One of the most interesting things about working in enterprise SEO is having a never-ending menu of opportunities. The strategies and tactics are the same, but with the scale of enterprise SEO your processes may need to change.
You have a lot more freedom to choose what you think is important and what will have the most impact. With the scale of enterprise sites, sometimes small changes across many pages can have a huge impact.
Many companies break out projects or teams around some of the core principles of SEO, content, links, and technical SEO.
Working with content/assets
Building and creating links
Technical SEO
Working with content/assets
There’s a misconception that big, high-DR websites can rank for any keyword. The reality is that many enterprise websites get a lot of their overall traffic from branded searches, and they may not rank well for unbranded terms. For example, apple.com has a DR of 97, making it one of the strongest websites in our index. Most of their traffic comes from branded terms, and you might find it surprising that they don’t rank for terms like “smartphone.” In fact, according to Ahrefs’ Site Explorer, over 41 million US organic visits come from branded keywords. That’s over half of their estimated US organic traffic.

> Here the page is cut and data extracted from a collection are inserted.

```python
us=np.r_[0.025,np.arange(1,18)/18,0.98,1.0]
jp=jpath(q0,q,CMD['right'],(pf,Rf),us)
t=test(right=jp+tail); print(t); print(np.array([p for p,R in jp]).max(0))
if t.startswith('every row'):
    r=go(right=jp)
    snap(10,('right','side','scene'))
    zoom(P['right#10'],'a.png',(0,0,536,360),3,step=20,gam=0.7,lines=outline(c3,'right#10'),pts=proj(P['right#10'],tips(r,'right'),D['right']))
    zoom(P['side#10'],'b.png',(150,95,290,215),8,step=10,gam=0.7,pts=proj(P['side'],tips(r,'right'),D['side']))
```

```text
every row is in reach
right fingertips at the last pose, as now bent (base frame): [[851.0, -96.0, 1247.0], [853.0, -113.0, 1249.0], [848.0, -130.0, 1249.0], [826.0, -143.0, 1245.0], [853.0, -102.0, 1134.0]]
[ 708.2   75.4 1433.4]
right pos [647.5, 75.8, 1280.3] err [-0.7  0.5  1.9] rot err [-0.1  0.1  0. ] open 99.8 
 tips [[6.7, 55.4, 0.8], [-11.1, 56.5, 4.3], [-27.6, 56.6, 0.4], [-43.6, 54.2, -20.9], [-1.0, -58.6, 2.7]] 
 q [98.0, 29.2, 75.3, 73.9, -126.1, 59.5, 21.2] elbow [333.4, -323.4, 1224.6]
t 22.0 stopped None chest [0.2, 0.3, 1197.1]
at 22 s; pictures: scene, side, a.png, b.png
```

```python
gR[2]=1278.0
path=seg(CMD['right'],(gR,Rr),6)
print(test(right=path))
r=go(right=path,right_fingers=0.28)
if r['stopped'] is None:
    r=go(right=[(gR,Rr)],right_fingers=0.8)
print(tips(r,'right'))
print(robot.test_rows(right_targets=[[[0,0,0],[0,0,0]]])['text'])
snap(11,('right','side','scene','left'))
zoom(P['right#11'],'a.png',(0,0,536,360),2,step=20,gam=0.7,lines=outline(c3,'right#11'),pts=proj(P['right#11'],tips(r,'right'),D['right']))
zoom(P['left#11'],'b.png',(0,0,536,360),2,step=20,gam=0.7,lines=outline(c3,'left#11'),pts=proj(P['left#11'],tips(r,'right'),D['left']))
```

The workload like this whatsapp number list allows both the vendor and the affiliate to focus on. Clicks are the number of clicks coming to your website’s URL from organic search results.
I’m not saying branded traffic is bad because it’s not. It’s high-quality and converts well, and there are likely many unbranded opportunities for these sites. But they still have to put in the work and do things right just like anyone else if they want to be successful.
Sales for most enterprise companies are longer funnel. Still, many companies want to skip top-of-the-funnel and informational content and focus more on the end of funnel traffic that converts. In doing so, they narrow their pipeline and give their competitors opportunities to be seen as experts and help people instead of them. Likewise, many companies neglect users after the sale. This leads to missed opportunities in advocacy and also upselling/cross-selling.